Le combat entre sécurité et respect des libertés fondamentales : la reconnaissance faciale de masse

 

Au niveau européen, quelle que soit la version du projet de loi adoptée par le Parlement européen, il est probable que le texte donne lieu à une épreuve de force avec le Conseil de l’Europe. Notamment, les exceptions prévues pour les forces de l’ordre sont susceptibles de plaire aux pays soucieux de sécurité (la France, la Suède ou l’Allemagne intègrent déjà certains systèmes d’intelligence artificielle comme la reconnaissance faciale dans leur dispositif de sécurité).
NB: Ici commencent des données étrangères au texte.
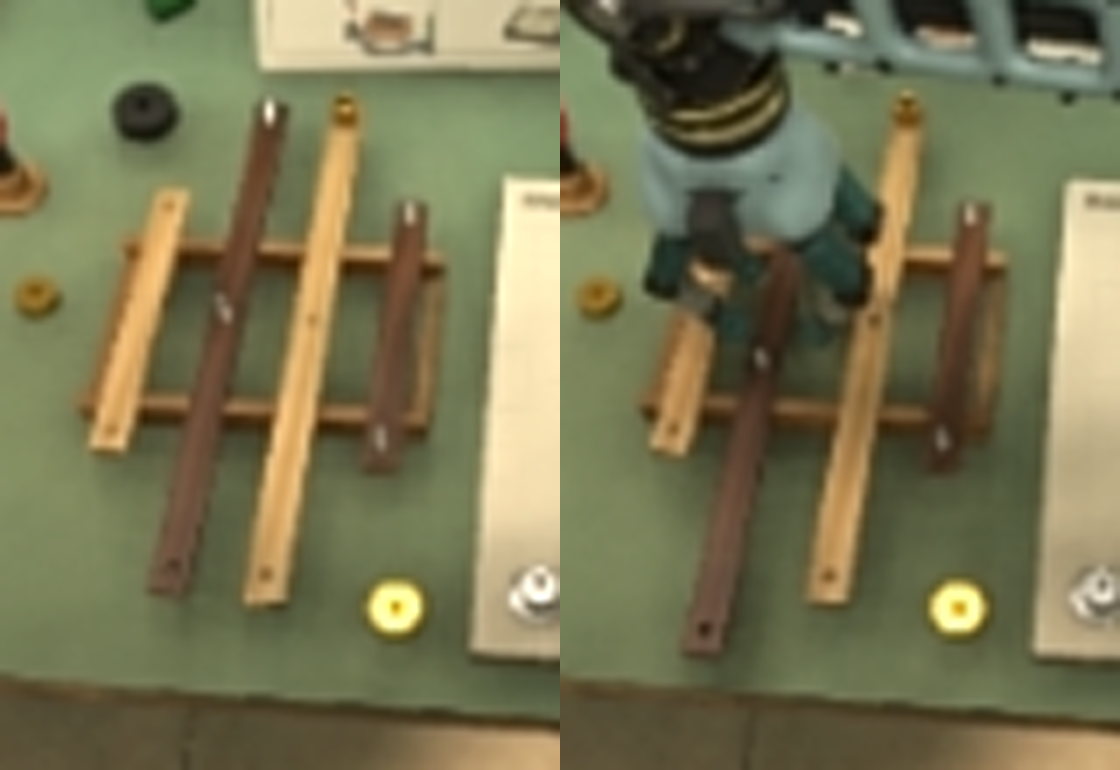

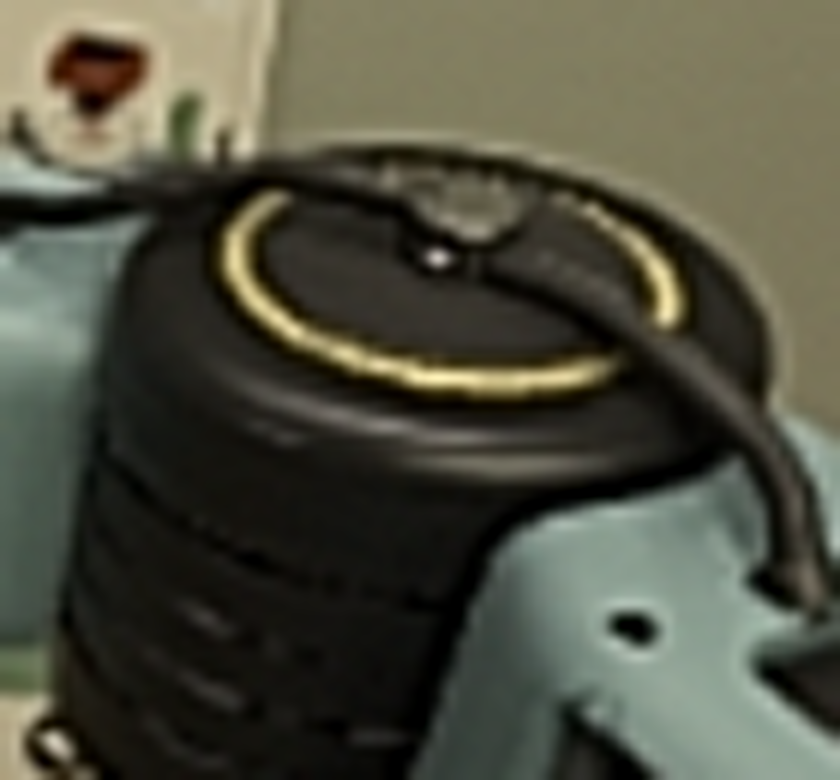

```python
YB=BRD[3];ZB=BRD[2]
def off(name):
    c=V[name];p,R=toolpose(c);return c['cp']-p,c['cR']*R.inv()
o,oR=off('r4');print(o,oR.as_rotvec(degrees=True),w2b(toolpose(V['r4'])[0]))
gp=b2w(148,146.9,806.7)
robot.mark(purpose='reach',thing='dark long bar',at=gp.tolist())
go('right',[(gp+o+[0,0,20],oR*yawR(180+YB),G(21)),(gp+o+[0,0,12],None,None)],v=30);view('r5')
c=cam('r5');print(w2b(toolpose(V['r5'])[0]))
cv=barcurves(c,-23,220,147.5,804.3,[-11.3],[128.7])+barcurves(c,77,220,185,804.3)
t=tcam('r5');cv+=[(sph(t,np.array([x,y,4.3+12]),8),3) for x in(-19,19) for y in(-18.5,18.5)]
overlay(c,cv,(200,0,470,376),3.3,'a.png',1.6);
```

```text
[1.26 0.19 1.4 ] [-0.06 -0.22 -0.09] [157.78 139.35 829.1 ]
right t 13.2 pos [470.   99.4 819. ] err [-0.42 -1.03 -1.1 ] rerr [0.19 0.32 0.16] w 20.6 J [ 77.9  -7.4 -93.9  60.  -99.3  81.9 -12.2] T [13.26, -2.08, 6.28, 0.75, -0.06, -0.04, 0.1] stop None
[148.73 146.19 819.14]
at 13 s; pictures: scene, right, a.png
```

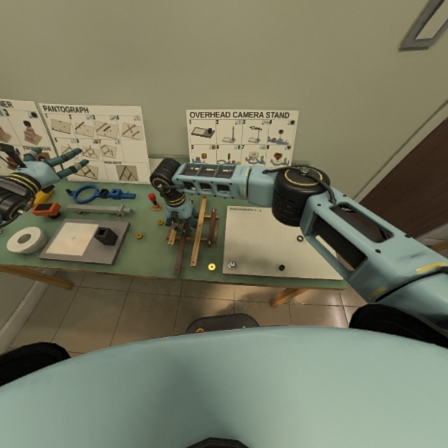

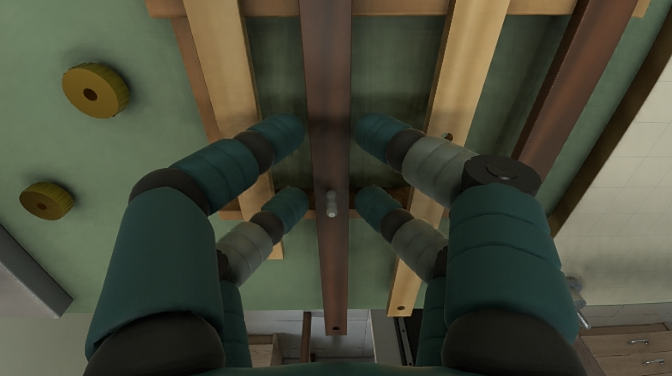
En France, certains parlementaires ont été séduits par une surveillance aéroportée des manifestations avant que le Conseil constitutionnel français ne s’y oppose. D’autres élus ont été conquis par les dispositifs de surveillance de masse destinés aux services de renseignements, contenus dans le projet de loi « relatif à la prévention d’actes de terrorisme et au renseignement ». D’ores et déjà, même si ces systèmes sont déployés pour combattre le terrorisme, la Cour européenne a considéré que ces utilisations n’étaient pas suffisamment encadrées par des garanties. Le 25 mai 2021, la Cour européenne des droits de l’homme a condamné le Royaume-Uni et la Suède pour des abus commis sur l’interception des données, ce qui ne va pas sans souligner les risques pour nos sociétés démocratiques.